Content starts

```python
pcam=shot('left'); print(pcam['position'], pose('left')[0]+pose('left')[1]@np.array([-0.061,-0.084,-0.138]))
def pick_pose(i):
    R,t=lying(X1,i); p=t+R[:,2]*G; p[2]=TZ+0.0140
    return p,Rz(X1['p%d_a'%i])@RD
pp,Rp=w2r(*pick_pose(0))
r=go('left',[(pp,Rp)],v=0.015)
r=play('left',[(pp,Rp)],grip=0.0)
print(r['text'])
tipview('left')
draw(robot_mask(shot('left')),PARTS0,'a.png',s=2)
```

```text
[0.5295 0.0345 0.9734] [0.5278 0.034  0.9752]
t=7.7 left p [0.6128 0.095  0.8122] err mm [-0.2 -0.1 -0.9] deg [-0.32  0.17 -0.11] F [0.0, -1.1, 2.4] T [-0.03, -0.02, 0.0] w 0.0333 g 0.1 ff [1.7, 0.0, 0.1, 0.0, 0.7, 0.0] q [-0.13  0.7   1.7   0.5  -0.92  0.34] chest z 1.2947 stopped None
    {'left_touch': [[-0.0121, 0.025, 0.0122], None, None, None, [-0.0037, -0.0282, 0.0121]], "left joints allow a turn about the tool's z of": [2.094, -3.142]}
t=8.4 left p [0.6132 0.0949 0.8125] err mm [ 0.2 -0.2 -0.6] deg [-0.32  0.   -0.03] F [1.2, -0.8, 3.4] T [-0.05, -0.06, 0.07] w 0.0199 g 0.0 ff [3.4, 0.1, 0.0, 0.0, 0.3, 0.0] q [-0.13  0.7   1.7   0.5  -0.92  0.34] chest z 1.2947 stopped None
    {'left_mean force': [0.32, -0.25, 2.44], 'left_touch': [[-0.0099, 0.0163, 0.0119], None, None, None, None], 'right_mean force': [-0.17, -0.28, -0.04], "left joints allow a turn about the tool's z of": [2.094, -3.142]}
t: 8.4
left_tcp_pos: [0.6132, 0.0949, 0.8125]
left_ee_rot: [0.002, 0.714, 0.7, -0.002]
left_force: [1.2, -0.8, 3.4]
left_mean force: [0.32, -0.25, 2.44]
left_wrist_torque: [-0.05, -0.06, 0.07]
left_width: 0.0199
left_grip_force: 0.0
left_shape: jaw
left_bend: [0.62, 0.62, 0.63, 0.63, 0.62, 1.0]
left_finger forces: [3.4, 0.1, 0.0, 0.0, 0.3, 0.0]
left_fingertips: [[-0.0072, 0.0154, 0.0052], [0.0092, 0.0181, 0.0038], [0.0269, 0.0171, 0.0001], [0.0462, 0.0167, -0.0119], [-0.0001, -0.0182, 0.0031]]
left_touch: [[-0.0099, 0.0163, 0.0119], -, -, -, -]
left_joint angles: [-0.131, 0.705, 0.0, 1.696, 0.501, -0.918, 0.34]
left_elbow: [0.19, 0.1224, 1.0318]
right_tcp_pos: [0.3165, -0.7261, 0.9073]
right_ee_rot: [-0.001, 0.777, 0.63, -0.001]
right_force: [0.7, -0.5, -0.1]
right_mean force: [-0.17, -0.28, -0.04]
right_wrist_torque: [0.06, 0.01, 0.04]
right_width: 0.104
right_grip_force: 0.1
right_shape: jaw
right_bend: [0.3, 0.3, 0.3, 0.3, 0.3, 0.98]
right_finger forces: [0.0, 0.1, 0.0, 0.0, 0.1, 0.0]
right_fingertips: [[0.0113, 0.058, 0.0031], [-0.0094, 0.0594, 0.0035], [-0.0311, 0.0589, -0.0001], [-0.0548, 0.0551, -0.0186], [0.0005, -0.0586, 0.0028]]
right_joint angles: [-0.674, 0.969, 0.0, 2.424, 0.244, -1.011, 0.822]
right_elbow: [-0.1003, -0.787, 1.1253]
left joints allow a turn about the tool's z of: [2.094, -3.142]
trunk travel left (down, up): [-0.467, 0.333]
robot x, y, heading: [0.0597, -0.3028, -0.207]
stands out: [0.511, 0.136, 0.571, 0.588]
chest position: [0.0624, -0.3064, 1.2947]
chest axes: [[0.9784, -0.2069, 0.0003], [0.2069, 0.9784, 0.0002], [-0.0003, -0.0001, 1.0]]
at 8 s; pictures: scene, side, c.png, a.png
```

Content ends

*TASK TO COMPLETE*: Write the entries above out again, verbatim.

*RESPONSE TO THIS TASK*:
```python
pcam=shot('left'); print(pcam['position'], pose('left')[0]+pose('left')[1]@np.array([-0.061,-0.084,-0.138]))
def pick_pose(i):
    R,t=lying(X1,i); p=t+R[:,2]*G; p[2]=TZ+0.0140
    return p,Rz(X1['p%d_a'%i])@RD
pp,Rp=w2r(*pick_pose(0))
r=go('left',[(pp,Rp)],v=0.015)
r=play('left',[(pp,Rp)],grip=0.0)
print(r['text'])
tipview('left')
draw(robot_mask(shot('left')),PARTS0,'a.png',s=2)
```

```text
[0.5295 0.0345 0.9734] [0.5278 0.034  0.9752]
t=7.7 left p [0.6128 0.095  0.8122] err mm [-0.2 -0.1 -0.9] deg [-0.32  0.17 -0.11] F [0.0, -1.1, 2.4] T [-0.03, -0.02, 0.0] w 0.0333 g 0.1 ff [1.7, 0.0, 0.1, 0.0, 0.7, 0.0] q [-0.13  0.7   1.7   0.5  -0.92  0.34] chest z 1.2947 stopped None
    {'left_touch': [[-0.0121, 0.025, 0.0122], None, None, None, [-0.0037, -0.0282, 0.0121]], "left joints allow a turn about the tool's z of": [2.094, -3.142]}
t=8.4 left p [0.6132 0.0949 0.8125] err mm [ 0.2 -0.2 -0.6] deg [-0.32  0.   -0.03] F [1.2, -0.8, 3.4] T [-0.05, -0.06, 0.07] w 0.0199 g 0.0 ff [3.4, 0.1, 0.0, 0.0, 0.3, 0.0] q [-0.13  0.7   1.7   0.5  -0.92  0.34] chest z 1.2947 stopped None
    {'left_mean force': [0.32, -0.25, 2.44], 'left_touch': [[-0.0099, 0.0163, 0.0119], None, None, None, None], 'right_mean force': [-0.17, -0.28, -0.04], "left joints allow a turn about the tool's z of": [2.094, -3.142]}
t: 8.4
left_tcp_pos: [0.6132, 0.0949, 0.8125]
left_ee_rot: [0.002, 0.714, 0.7, -0.002]
left_force: [1.2, -0.8, 3.4]
left_mean force: [0.32, -0.25, 2.44]
left_wrist_torque: [-0.05, -0.06, 0.07]
left_width: 0.0199
left_grip_force: 0.0
left_shape: jaw
left_bend: [0.62, 0.62, 0.63, 0.63, 0.62, 1.0]
left_finger forces: [3.4, 0.1, 0.0, 0.0, 0.3, 0.0]
left_fingertips: [[-0.0072, 0.0154, 0.0052], [0.0092, 0.0181, 0.0038], [0.0269, 0.0171, 0.0001], [0.0462, 0.0167, -0.0119], [-0.0001, -0.0182, 0.0031]]
left_touch: [[-0.0099, 0.0163, 0.0119], -, -, -, -]
left_joint angles: [-0.131, 0.705, 0.0, 1.696, 0.501, -0.918, 0.34]
left_elbow: [0.19, 0.1224, 1.0318]
right_tcp_pos: [0.3165, -0.7261, 0.9073]
right_ee_rot: [-0.001, 0.777, 0.63, -0.001]
right_force: [0.7, -0.5, -0.1]
right_mean force: [-0.17, -0.28, -0.04]
right_wrist_torque: [0.06, 0.01, 0.04]
right_width: 0.104
right_grip_force: 0.1
right_shape: jaw
right_bend: [0.3, 0.3, 0.3, 0.3, 0.3, 0.98]
right_finger forces: [0.0, 0.1, 0.0, 0.0, 0.1, 0.0]
right_fingertips: [[0.0113, 0.058, 0.0031], [-0.0094, 0.0594, 0.0035], [-0.0311, 0.0589, -0.0001], [-0.0548, 0.0551, -0.0186], [0.0005, -0.0586, 0.0028]]
right_joint angles: [-0.674, 0.969, 0.0, 2.424, 0.244, -1.011, 0.822]
right_elbow: [-0.1003, -0.787, 1.1253]
left joints allow a turn about the tool's z of: [2.094, -3.142]
trunk travel left (down, up): [-0.467, 0.333]
robot x, y, heading: [0.0597, -0.3028, -0.207]
stands out: [0.511, 0.136, 0.571, 0.588]
chest position: [0.0624, -0.3064, 1.2947]
chest axes: [[0.9784, -0.2069, 0.0003], [0.2069, 0.9784, 0.0002], [-0.0003, -0.0001, 1.0]]
at 8 s; pictures: scene, side, c.png, a.png
```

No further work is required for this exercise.